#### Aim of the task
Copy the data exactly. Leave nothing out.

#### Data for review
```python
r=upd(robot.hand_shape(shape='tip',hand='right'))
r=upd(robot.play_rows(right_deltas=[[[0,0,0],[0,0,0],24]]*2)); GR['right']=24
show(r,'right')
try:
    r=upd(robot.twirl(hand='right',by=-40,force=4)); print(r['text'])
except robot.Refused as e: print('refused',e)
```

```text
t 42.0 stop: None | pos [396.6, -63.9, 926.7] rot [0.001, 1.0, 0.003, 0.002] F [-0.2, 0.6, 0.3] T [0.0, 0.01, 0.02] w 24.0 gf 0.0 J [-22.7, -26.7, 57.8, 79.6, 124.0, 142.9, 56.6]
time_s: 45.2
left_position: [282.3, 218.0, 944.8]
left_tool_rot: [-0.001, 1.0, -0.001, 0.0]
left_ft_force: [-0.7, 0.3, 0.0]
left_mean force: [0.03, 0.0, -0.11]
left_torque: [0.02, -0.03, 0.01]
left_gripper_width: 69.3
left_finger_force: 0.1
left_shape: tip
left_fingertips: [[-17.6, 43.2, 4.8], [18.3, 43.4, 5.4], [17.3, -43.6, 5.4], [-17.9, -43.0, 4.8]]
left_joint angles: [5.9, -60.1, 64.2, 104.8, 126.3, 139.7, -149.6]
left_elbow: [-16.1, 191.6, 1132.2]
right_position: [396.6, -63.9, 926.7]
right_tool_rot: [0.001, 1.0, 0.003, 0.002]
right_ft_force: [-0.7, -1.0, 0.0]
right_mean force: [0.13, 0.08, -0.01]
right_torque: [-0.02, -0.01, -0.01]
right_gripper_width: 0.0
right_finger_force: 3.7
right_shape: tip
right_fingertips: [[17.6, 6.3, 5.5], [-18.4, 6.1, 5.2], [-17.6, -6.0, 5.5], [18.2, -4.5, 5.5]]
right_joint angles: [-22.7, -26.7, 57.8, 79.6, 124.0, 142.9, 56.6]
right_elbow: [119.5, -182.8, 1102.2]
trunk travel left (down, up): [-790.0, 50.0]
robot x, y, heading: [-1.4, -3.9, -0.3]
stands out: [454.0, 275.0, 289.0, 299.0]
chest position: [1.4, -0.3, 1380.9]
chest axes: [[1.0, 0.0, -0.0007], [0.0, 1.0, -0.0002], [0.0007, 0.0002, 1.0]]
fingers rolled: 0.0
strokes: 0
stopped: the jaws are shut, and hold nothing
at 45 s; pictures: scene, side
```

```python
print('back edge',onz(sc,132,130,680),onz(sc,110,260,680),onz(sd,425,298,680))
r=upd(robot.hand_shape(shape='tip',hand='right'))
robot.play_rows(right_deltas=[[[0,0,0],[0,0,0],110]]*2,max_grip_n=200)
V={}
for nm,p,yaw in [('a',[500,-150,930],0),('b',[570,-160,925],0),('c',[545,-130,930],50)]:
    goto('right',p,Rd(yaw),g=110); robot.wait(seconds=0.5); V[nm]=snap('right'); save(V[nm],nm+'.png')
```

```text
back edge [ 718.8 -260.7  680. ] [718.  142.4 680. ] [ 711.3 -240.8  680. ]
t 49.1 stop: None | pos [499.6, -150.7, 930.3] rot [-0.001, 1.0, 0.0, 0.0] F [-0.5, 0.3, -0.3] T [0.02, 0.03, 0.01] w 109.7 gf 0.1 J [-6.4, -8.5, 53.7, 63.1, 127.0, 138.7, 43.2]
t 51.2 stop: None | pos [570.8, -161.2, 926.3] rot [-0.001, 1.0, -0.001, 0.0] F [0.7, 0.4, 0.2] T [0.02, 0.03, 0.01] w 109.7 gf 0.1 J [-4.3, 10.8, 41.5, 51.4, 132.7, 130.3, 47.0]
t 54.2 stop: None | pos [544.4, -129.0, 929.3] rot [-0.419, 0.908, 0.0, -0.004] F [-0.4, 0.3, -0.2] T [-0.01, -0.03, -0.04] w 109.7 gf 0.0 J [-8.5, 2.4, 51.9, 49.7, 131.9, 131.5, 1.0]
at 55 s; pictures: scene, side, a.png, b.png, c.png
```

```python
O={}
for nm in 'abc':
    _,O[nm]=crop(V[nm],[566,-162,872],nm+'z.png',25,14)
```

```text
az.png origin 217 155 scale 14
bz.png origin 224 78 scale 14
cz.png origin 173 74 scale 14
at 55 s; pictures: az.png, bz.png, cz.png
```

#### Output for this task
```python
r=upd(robot.hand_shape(shape='tip',hand='right'))
r=upd(robot.play_rows(right_deltas=[[[0,0,0],[0,0,0],24]]*2)); GR['right']=24
show(r,'right')
try:
    r=upd(robot.twirl(hand='right',by=-40,force=4)); print(r['text'])
except robot.Refused as e: print('refused',e)
```

```text
t 42.0 stop: None | pos [396.6, -63.9, 926.7] rot [0.001, 1.0, 0.003, 0.002] F [-0.2, 0.6, 0.3] T [0.0, 0.01, 0.02] w 24.0 gf 0.0 J [-22.7, -26.7, 57.8, 79.6, 124.0, 142.9, 56.6]
time_s: 45.2
left_position: [282.3, 218.0, 944.8]
left_tool_rot: [-0.001, 1.0, -0.001, 0.0]
left_ft_force: [-0.7, 0.3, 0.0]
left_mean force: [0.03, 0.0, -0.11]
left_torque: [0.02, -0.03, 0.01]
left_gripper_width: 69.3
left_finger_force: 0.1
left_shape: tip
left_fingertips: [[-17.6, 43.2, 4.8], [18.3, 43.4, 5.4], [17.3, -43.6, 5.4], [-17.9, -43.0, 4.8]]
left_joint angles: [5.9, -60.1, 64.2, 104.8, 126.3, 139.7, -149.6]
left_elbow: [-16.1, 191.6, 1132.2]
right_position: [396.6, -63.9, 926.7]
right_tool_rot: [0.001, 1.0, 0.003, 0.002]
right_ft_force: [-0.7, -1.0, 0.0]
right_mean force: [0.13, 0.08, -0.01]
right_torque: [-0.02, -0.01, -0.01]
right_gripper_width: 0.0
right_finger_force: 3.7
right_shape: tip
right_fingertips: [[17.6, 6.3, 5.5], [-18.4, 6.1, 5.2], [-17.6, -6.0, 5.5], [18.2, -4.5, 5.5]]
right_joint angles: [-22.7, -26.7, 57.8, 79.6, 124.0, 142.9, 56.6]
right_elbow: [119.5, -182.8, 1102.2]
trunk travel left (down, up): [-790.0, 50.0]
robot x, y, heading: [-1.4, -3.9, -0.3]
stands out: [454.0, 275.0, 289.0, 299.0]
chest position: [1.4, -0.3, 1380.9]
chest axes: [[1.0, 0.0, -0.0007], [0.0, 1.0, -0.0002], [0.0007, 0.0002, 1.0]]
fingers rolled: 0.0
strokes: 0
stopped: the jaws are shut, and hold nothing
at 45 s; pictures: scene, side
```

```python
print('back edge',onz(sc,132,130,680),onz(sc,110,260,680),onz(sd,425,298,680))
r=upd(robot.hand_shape(shape='tip',hand='right'))
robot.play_rows(right_deltas=[[[0,0,0],[0,0,0],110]]*2,max_grip_n=200)
V={}
for nm,p,yaw in [('a',[500,-150,930],0),('b',[570,-160,925],0),('c',[545,-130,930],50)]:
    goto('right',p,Rd(yaw),g=110); robot.wait(seconds=0.5); V[nm]=snap('right'); save(V[nm],nm+'.png')
```

```text
back edge [ 718.8 -260.7  680. ] [718.  142.4 680. ] [ 711.3 -240.8  680. ]
t 49.1 stop: None | pos [499.6, -150.7, 930.3] rot [-0.001, 1.0, 0.0, 0.0] F [-0.5, 0.3, -0.3] T [0.02, 0.03, 0.01] w 109.7 gf 0.1 J [-6.4, -8.5, 53.7, 63.1, 127.0, 138.7, 43.2]
t 51.2 stop: None | pos [570.8, -161.2, 926.3] rot [-0.001, 1.0, -0.001, 0.0] F [0.7, 0.4, 0.2] T [0.02, 0.03, 0.01] w 109.7 gf 0.1 J [-4.3, 10.8, 41.5, 51.4, 132.7, 130.3, 47.0]
t 54.2 stop: None | pos [544.4, -129.0, 929.3] rot [-0.419, 0.908, 0.0, -0.004] F [-0.4, 0.3, -0.2] T [-0.01, -0.03, -0.04] w 109.7 gf 0.0 J [-8.5, 2.4, 51.9, 49.7, 131.9, 131.5, 1.0]
at 55 s; pictures: scene, side, a.png, b.png, c.png
```

```python
O={}
for nm in 'abc':
    _,O[nm]=crop(V[nm],[566,-162,872],nm+'z.png',25,14)
```

```text
az.png origin 217 155 scale 14
bz.png origin 224 78 scale 14
cz.png origin 173 74 scale 14
at 55 s; pictures: az.png, bz.png, cz.png
```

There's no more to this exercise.